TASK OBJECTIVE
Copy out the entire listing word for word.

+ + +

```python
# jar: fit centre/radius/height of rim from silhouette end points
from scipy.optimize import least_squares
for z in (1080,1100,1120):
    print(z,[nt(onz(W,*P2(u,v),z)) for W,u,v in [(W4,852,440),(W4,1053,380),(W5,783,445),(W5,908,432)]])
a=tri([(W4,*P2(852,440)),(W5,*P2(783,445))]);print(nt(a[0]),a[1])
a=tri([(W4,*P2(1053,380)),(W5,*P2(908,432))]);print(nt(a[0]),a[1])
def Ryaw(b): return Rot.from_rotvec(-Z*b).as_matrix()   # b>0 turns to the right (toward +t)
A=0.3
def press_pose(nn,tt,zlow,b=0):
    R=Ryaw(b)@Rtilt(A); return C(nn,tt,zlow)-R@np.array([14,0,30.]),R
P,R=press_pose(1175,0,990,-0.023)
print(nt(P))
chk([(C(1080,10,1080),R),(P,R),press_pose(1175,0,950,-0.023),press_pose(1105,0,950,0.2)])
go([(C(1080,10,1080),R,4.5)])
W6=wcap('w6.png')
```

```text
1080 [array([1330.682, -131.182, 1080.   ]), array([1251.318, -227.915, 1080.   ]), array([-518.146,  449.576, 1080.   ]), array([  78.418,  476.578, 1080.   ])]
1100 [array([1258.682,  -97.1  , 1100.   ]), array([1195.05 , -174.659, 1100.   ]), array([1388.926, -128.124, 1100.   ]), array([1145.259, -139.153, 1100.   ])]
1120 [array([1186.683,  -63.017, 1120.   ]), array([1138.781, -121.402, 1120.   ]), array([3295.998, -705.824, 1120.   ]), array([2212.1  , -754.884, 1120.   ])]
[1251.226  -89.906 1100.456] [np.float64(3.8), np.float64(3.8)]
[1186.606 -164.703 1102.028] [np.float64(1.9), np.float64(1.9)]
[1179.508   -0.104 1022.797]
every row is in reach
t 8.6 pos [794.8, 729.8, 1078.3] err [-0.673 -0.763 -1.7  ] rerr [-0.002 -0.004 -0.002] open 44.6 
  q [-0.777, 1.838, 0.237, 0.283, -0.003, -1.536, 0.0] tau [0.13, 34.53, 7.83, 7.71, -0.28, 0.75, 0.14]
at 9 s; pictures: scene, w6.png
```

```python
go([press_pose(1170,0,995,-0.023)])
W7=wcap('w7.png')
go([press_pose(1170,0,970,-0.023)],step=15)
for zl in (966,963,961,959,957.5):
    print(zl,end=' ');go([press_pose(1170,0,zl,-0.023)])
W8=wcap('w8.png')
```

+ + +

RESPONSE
```python
# jar: fit centre/radius/height of rim from silhouette end points
from scipy.optimize import least_squares
for z in (1080,1100,1120):
    print(z,[nt(onz(W,*P2(u,v),z)) for W,u,v in [(W4,852,440),(W4,1053,380),(W5,783,445),(W5,908,432)]])
a=tri([(W4,*P2(852,440)),(W5,*P2(783,445))]);print(nt(a[0]),a[1])
a=tri([(W4,*P2(1053,380)),(W5,*P2(908,432))]);print(nt(a[0]),a[1])
def Ryaw(b): return Rot.from_rotvec(-Z*b).as_matrix()   # b>0 turns to the right (toward +t)
A=0.3
def press_pose(nn,tt,zlow,b=0):
    R=Ryaw(b)@Rtilt(A); return C(nn,tt,zlow)-R@np.array([14,0,30.]),R
P,R=press_pose(1175,0,990,-0.023)
print(nt(P))
chk([(C(1080,10,1080),R),(P,R),press_pose(1175,0,950,-0.023),press_pose(1105,0,950,0.2)])
go([(C(1080,10,1080),R,4.5)])
W6=wcap('w6.png')
```

```text
1080 [array([1330.682, -131.182, 1080.   ]), array([1251.318, -227.915, 1080.   ]), array([-518.146,  449.576, 1080.   ]), array([  78.418,  476.578, 1080.   ])]
1100 [array([1258.682,  -97.1  , 1100.   ]), array([1195.05 , -174.659, 1100.   ]), array([1388.926, -128.124, 1100.   ]), array([1145.259, -139.153, 1100.   ])]
1120 [array([1186.683,  -63.017, 1120.   ]), array([1138.781, -121.402, 1120.   ]), array([3295.998, -705.824, 1120.   ]), array([2212.1  , -754.884, 1120.   ])]
[1251.226  -89.906 1100.456] [np.float64(3.8), np.float64(3.8)]
[1186.606 -164.703 1102.028] [np.float64(1.9), np.float64(1.9)]
[1179.508   -0.104 1022.797]
every row is in reach
t 8.6 pos [794.8, 729.8, 1078.3] err [-0.673 -0.763 -1.7  ] rerr [-0.002 -0.004 -0.002] open 44.6 
  q [-0.777, 1.838, 0.237, 0.283, -0.003, -1.536, 0.0] tau [0.13, 34.53, 7.83, 7.71, -0.28, 0.75, 0.14]
at 9 s; pictures: scene, w6.png
```

```python
go([press_pose(1170,0,995,-0.023)])
W7=wcap('w7.png')
go([press_pose(1170,0,970,-0.023)],step=15)
for zl in (966,963,961,959,957.5):
    print(zl,end=' ');go([press_pose(1170,0,zl,-0.023)])
W8=wcap('w8.png')
```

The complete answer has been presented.